Study Protocol Patients were sedated with midazolan and fentanyl (score of -4 to -5 in the Richmond Agitation Sedation Scale)and ventilated in controlled pressure or controlled volume mode (Servo I system v.12 or Servo 900 C, Siemens, Sweden) with VT < 8 ml/kg IBW (51 + 0.9[height in cm- 152.9] for men and 45.5 + 0.91[height in cm- 152.9] for women). Ventilatory and hemodynamic variables were measured before and after FC with the patients in a supine position. Zero pressure was measured at the midaxillary line. The correct position of the pulmonary artery catheter in West's zone 3 was checked as described in the literature.

Fluid challenge was performed with 1000 ml 0.9% saline solution or lactated Ringer's solution (n=36) or 500 ml hydroxy-ethyl-starch solution 6% 130/0.4 for 30 minutes (n=2).

Hemodynamic Parameters

Variations in arterial pulse pressure were visualized on bedside monitors (HP S66 and PHILIPS IntelliVue, MP60, Germany) and measured with the cursor for each of 5 breathing cycles. ΔRESPPP was calculated using the following equation:

ΔRESPPP (%) = 100 x (PPmax - PPmin) / [(PPmax + PPmin)/2]

where PPmax and PPmin are the maximal pulse pressure at inspiration and the pulse pressure obtained on expiration, respectively.

A pulmonary artery catheter (Edwards Healthcare, Irvine, CA) was used to measure cardiac output according to the thermal dilution method (3 injections of 10ml 0.9% saline solution), systolic, diastolic and mean pulmonary arterial pressures, pulmonary artery occlusion pressure (PAOP, mmHg), central venous pressure (CVP, mmHg), and mixed venous saturation (SvO2). Mean arterial pressure (MAP, mmHg), measured using the arterial line, and heart rate (HR, bpm) were also recorded. All measurements were made at the end of expiration, before and after FC. Patients were defined as fluid responders when cardiac index increased at least 15% of baseline value.

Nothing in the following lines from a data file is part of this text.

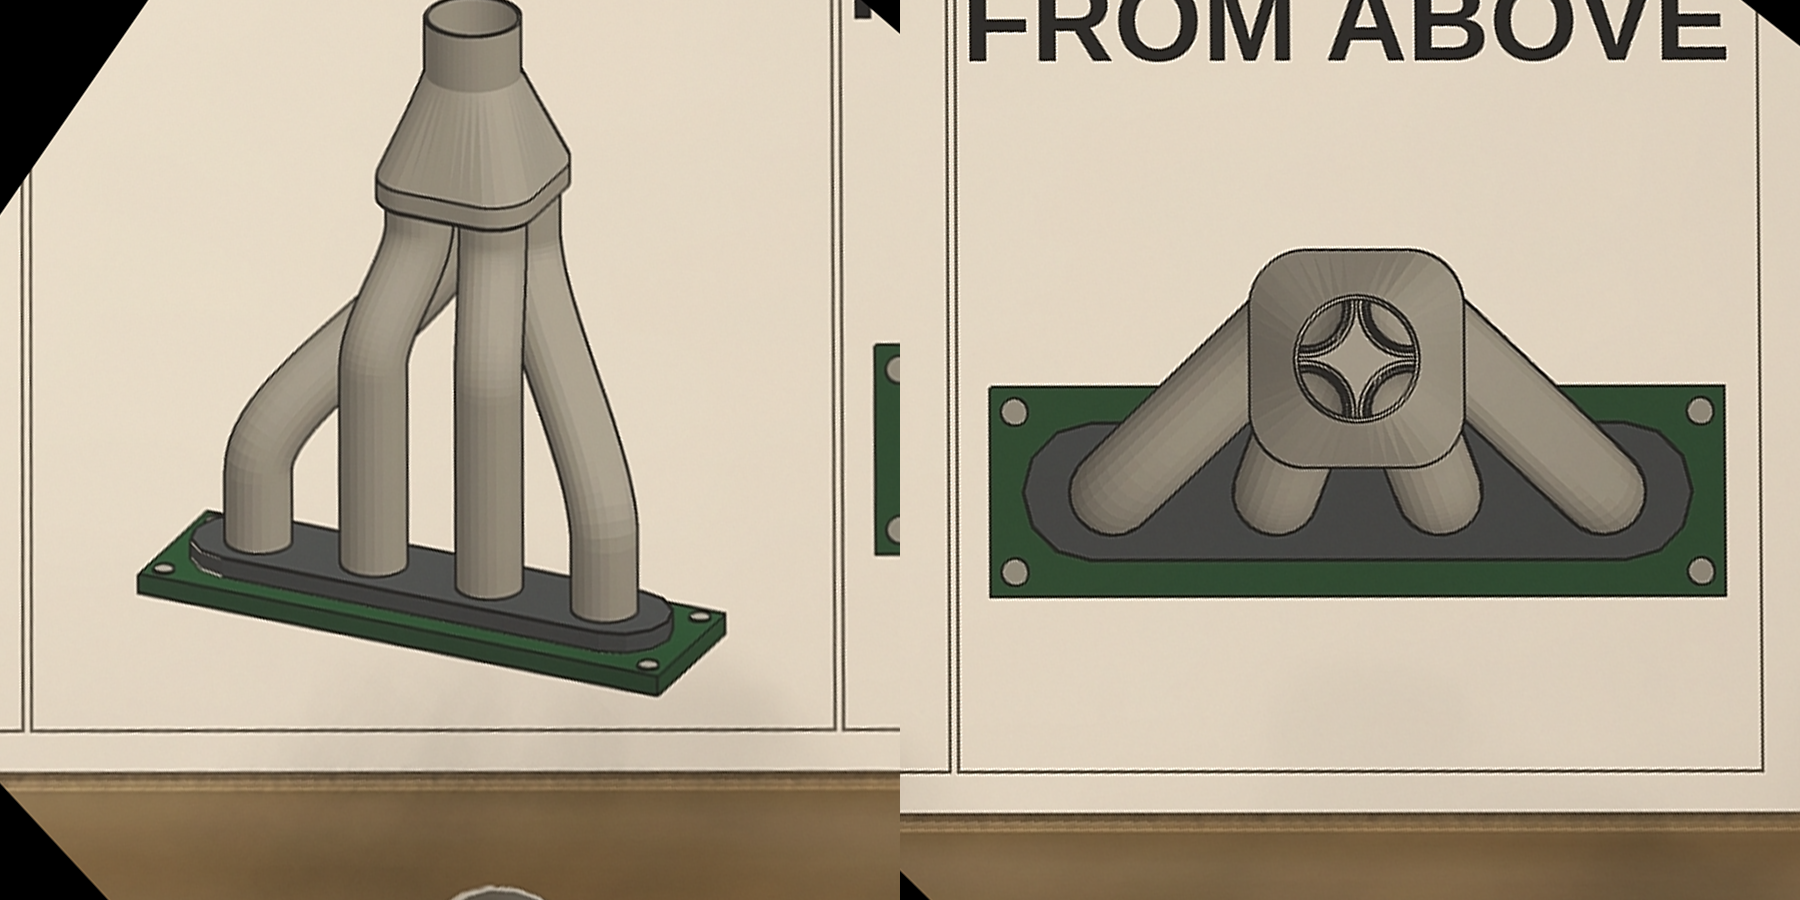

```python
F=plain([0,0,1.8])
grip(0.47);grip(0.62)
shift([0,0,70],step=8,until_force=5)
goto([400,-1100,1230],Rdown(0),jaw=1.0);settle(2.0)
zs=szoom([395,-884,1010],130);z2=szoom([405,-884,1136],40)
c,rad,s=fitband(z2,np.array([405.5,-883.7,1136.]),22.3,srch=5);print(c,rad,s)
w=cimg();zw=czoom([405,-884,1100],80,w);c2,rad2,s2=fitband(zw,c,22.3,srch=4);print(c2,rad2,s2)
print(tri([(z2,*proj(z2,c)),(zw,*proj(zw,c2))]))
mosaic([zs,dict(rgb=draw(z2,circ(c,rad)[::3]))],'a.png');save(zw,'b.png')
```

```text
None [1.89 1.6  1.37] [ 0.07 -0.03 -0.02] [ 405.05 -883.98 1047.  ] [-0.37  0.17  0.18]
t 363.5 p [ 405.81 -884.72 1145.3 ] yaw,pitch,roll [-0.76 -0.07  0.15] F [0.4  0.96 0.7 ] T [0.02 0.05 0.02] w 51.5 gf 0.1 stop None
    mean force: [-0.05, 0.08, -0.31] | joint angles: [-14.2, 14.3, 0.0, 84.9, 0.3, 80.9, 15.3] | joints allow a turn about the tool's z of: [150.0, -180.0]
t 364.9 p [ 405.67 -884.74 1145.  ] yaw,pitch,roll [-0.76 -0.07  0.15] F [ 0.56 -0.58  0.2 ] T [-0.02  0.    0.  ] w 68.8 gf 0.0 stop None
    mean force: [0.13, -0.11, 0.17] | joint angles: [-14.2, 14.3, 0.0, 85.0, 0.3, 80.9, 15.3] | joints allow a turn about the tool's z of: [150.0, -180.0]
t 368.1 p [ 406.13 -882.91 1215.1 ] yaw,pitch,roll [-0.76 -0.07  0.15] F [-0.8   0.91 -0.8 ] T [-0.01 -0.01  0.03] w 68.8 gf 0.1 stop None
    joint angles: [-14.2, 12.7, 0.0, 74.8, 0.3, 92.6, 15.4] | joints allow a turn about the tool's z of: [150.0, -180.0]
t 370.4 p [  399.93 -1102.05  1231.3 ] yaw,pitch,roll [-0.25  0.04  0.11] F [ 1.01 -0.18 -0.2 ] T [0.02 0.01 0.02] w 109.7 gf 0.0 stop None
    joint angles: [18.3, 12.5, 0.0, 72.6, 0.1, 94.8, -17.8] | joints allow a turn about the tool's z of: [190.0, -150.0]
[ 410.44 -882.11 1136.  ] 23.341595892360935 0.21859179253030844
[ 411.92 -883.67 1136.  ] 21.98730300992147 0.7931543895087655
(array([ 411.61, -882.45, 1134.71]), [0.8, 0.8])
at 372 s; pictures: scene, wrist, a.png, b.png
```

Ventilation Parameters The following ventilatory parameters were measured: inspiratory and expiratory tidal volume, respiratory rate (RR), plateau pressure (cmH2O), peak pressure (cmH2O), total positive end-expiratory pressure (PEEPtot), static compliance (Cst) and driving pressure (DP= Pplat-PEEP). All measurements were made before and after FC.

Statistical Analysis Sample size was defined as 38 patients for estimation of the correlation between CI and ΔRESPPP 0.5 (moderate to high magnitude), with a level of significance of 0.05 and power of 90%.

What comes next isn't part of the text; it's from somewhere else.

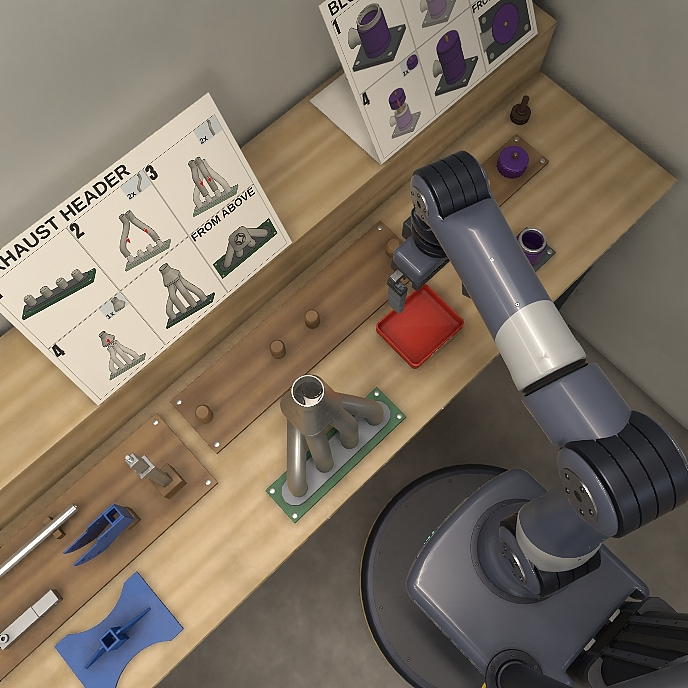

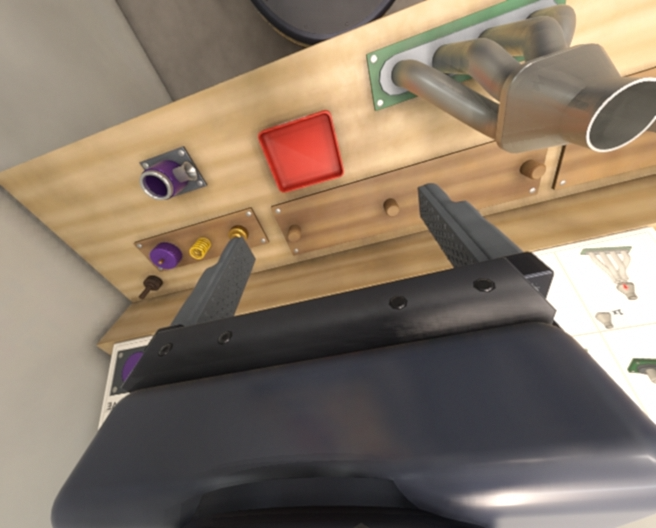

The effects of FC on hemodynamic parameters were assessed using a paired Student's t-test for normally distributed variables or a nonparametric Wilcoxon Signed Rank test for non-normally distributed variables. The comparison of hemodynamic parameters between both groups at baseline and after FC was assessed using a two sample Student's t-test or a nonparametric Mann-Whitney U test. Results were expressed as mean values±SD or median (25-75 percentiles).

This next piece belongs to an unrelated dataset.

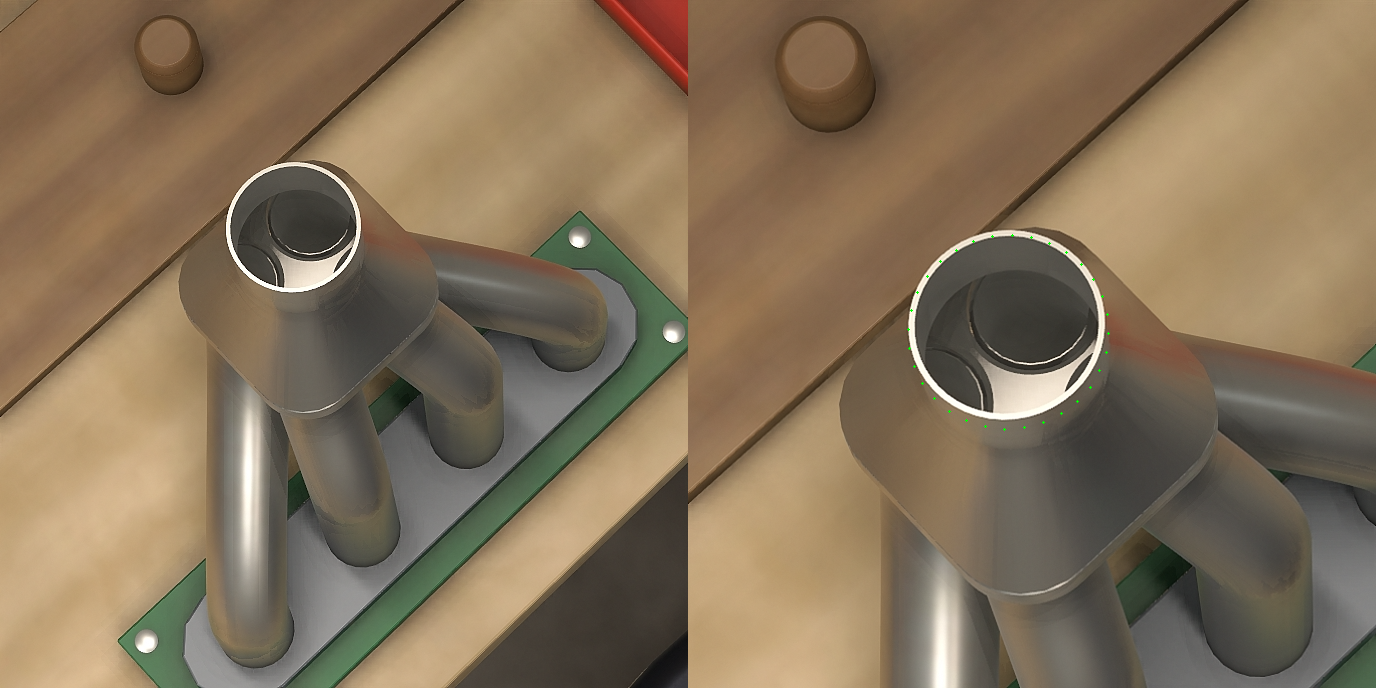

Receiver operating characteristic (ROC) curves were constructed to evaluate the ability of ΔRESPPP, ΔRESPPP/DP, CVP and PAOP to predict fluid responsiveness. The best cut-off value for ΔRESPPP ROC curve was determined for the entire population. In addition, measures of diagnostic performance were calculated: sensitivity, specificity, predictive values and likelihood ratio. Linear correlations were tested using the Spearman rank method. Data were analyzed using SPSS 15.0. A p value <0.05 was considered significant.